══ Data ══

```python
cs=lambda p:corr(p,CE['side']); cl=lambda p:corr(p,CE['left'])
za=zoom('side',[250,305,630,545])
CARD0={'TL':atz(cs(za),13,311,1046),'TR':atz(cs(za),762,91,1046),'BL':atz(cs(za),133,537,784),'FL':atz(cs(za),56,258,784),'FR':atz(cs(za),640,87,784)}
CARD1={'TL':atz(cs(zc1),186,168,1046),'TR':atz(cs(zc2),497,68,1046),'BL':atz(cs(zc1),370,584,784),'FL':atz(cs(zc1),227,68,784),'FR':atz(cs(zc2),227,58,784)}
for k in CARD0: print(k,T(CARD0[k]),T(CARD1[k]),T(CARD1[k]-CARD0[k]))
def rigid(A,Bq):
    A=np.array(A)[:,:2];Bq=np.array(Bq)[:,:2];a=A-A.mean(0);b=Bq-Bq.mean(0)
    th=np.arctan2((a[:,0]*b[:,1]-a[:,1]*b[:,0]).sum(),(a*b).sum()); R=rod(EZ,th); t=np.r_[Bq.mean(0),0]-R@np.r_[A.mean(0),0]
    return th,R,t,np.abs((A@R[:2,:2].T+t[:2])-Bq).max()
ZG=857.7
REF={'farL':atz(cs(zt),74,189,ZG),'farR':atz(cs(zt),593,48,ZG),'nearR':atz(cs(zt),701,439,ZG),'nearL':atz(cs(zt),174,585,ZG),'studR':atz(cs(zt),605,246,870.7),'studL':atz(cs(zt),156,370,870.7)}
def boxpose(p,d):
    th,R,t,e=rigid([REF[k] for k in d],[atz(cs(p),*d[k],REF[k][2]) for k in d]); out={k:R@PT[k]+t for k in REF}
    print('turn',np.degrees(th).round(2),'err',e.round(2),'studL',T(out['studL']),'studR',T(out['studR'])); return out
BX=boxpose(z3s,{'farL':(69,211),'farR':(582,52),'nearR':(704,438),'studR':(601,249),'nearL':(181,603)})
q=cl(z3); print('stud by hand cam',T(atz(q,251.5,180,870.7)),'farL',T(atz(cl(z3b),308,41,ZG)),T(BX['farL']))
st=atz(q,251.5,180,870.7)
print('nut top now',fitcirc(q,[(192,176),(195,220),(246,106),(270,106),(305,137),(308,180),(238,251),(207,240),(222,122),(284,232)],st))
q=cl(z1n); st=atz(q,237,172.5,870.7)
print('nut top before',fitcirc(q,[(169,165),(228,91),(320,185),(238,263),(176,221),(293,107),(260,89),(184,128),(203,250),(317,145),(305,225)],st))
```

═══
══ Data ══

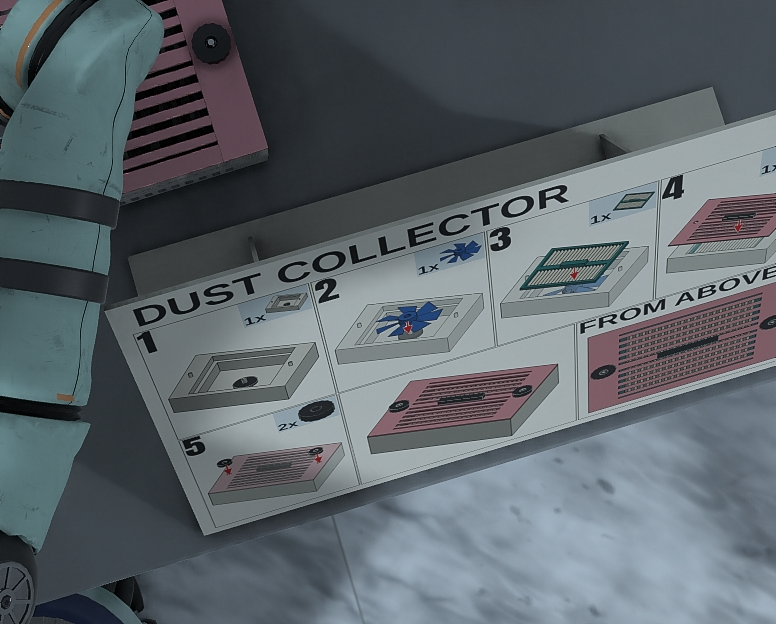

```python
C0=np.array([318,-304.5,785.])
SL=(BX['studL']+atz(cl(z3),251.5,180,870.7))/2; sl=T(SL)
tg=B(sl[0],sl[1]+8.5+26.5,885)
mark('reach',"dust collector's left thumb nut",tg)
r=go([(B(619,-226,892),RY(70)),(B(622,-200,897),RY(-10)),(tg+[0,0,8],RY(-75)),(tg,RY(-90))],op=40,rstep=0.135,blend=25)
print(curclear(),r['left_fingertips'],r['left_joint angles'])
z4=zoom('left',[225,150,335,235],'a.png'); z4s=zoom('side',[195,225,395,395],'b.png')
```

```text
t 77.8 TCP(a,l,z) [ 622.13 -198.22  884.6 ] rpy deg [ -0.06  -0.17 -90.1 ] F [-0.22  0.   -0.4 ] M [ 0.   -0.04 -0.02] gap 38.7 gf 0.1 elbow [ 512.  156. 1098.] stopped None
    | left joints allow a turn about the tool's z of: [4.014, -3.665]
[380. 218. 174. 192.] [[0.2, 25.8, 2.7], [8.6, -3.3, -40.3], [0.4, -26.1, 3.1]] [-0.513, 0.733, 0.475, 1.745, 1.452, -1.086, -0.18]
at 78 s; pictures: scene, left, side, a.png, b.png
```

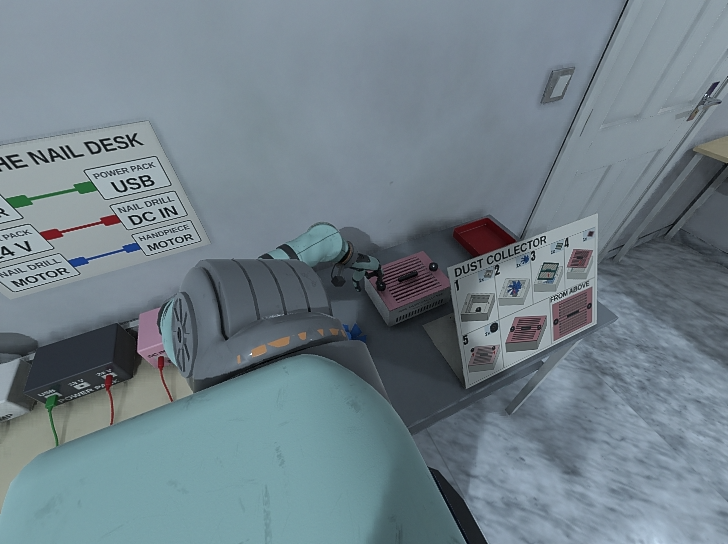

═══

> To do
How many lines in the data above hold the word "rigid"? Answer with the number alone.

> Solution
2